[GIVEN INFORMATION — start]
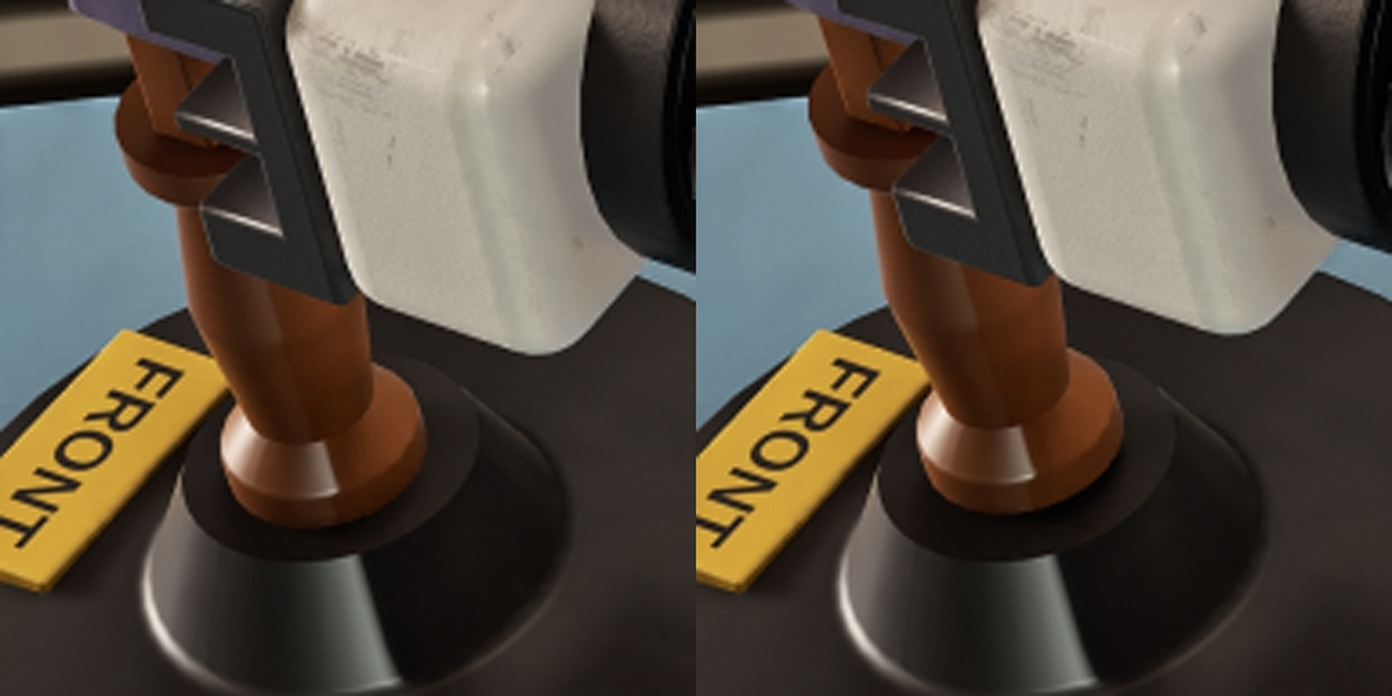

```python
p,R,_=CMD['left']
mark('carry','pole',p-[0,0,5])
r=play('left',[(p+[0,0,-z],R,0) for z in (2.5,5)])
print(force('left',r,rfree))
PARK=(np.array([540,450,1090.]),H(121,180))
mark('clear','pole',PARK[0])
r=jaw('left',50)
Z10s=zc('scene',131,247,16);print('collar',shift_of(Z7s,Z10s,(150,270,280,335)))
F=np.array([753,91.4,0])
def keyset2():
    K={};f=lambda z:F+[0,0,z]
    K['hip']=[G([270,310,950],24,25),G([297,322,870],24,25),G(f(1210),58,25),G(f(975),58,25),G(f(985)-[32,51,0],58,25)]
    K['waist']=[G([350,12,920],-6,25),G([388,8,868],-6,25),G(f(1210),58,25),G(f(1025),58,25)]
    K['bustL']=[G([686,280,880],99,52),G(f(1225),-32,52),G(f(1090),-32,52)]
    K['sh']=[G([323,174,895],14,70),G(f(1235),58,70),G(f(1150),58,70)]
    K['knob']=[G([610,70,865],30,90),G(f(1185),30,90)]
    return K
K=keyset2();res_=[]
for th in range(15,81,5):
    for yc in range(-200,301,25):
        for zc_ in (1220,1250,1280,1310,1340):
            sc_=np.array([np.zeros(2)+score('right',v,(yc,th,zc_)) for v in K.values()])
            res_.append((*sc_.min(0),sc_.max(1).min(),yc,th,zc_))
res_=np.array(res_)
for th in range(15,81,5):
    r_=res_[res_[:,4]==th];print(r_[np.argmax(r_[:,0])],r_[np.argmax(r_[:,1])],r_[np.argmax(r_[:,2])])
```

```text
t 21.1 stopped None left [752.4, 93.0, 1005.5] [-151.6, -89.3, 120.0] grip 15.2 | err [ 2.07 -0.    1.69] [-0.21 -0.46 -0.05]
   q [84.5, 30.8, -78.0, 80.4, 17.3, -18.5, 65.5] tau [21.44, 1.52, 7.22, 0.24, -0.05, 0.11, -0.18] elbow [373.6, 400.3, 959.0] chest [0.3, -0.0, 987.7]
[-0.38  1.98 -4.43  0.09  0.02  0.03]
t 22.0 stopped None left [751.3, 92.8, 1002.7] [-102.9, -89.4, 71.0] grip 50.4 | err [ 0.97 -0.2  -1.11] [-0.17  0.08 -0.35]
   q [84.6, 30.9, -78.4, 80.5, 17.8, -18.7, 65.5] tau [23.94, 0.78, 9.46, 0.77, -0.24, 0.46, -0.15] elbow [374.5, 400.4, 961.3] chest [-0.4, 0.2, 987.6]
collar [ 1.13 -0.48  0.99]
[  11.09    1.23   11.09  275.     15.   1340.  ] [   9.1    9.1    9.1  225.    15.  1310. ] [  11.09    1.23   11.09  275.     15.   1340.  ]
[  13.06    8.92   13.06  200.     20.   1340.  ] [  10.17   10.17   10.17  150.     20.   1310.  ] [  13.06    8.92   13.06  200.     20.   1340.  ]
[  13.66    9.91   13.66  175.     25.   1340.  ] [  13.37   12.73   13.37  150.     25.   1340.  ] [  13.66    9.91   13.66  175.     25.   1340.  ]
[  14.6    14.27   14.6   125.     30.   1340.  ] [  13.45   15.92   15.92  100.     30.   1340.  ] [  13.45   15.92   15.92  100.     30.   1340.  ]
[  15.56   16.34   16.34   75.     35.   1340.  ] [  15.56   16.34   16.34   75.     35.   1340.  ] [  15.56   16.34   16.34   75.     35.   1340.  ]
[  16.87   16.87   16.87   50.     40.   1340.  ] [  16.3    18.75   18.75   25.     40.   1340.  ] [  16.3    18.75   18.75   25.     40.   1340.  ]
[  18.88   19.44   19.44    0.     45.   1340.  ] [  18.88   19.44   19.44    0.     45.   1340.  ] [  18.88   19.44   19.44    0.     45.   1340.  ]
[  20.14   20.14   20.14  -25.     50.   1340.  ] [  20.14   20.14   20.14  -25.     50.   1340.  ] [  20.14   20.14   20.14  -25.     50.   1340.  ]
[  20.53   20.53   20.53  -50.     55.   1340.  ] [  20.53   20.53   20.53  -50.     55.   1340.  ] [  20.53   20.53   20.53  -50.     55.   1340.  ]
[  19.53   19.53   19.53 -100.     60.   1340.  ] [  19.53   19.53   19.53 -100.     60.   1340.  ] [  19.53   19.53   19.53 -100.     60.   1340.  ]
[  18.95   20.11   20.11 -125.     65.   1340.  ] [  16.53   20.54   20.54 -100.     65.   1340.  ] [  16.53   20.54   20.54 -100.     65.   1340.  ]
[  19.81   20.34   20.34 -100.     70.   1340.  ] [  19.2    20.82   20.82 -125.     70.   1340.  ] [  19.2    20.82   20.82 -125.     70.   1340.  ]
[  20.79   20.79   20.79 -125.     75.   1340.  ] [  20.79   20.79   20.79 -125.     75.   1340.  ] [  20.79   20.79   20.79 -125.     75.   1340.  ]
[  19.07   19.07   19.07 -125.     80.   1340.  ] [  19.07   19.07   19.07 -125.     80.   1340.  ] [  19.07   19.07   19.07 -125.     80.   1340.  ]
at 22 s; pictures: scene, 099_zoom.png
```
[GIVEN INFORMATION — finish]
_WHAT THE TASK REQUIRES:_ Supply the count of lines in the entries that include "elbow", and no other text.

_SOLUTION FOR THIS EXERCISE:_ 2